Slowly dispense 200 µL, or enough to cover the beads, of freshly prepared 80% ethanol into each tube. After 30 seconds, pipette off the 80% ethanol and discard.
2m
Repeat the previous step.
2m
Remove residual 80% ethanol:
• Remove tube strip from the magnetic separation rack.
• Quick spin tube strip in a microcentrifuge.
• Place tube strip back in a magnetic separation rack until beads separate fully from the solution.
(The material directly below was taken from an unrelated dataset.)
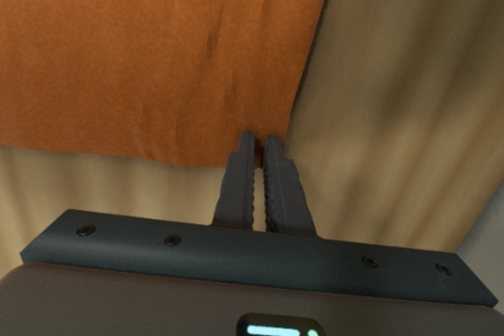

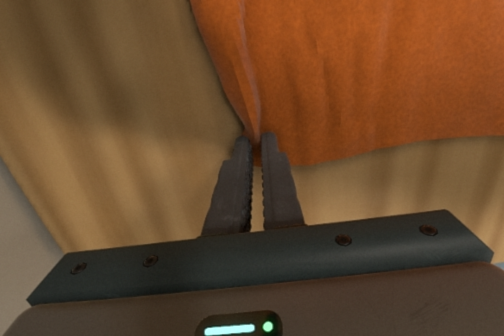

• Pipette off residual 80% ethanol and discard.
1m
Remove tube strip from the magnetic rack. Immediately add 15 µL of elution buffer to each tube and resuspend the beads by pipetting 10 times or until evenly distributed. Quick spin the tube strip to collect liquid.
1m
Leave at room temperature for 00:05:00 to elute DNA.
5m
Place tube strip in a magnetic separation rack until beads separate fully from the solution. Slowly pipette off the cleared supernatant without disturbing the beads. Transfer supernatant to a new tube strip. Discard old tube strip with beads.
Take a 1 µl aliquot from each tube and dilute with 9 µl of elution buffer or water. Measure DNA concentration with a Qubit fluorometer using the 1x dsDNA HS kit. Calculate the total mass.
Required
Concentration [ng/µl]Required
Yield [ng]10m
Proceed to SMRT Link Sample Setup to prepare the SMRTbell library for sequencing.
Note
Store SMRTbell libraries at 4°C if sequencing within the week. Long-term storage should be at -20°C. Minimize freeze-thaw cycles when handling SMRTbell libraries.
Protocol references
This protocol is based on Preparing HiFi SMRTbell Libraries from Ultra-Low DNA Input (Version 02 November 2021).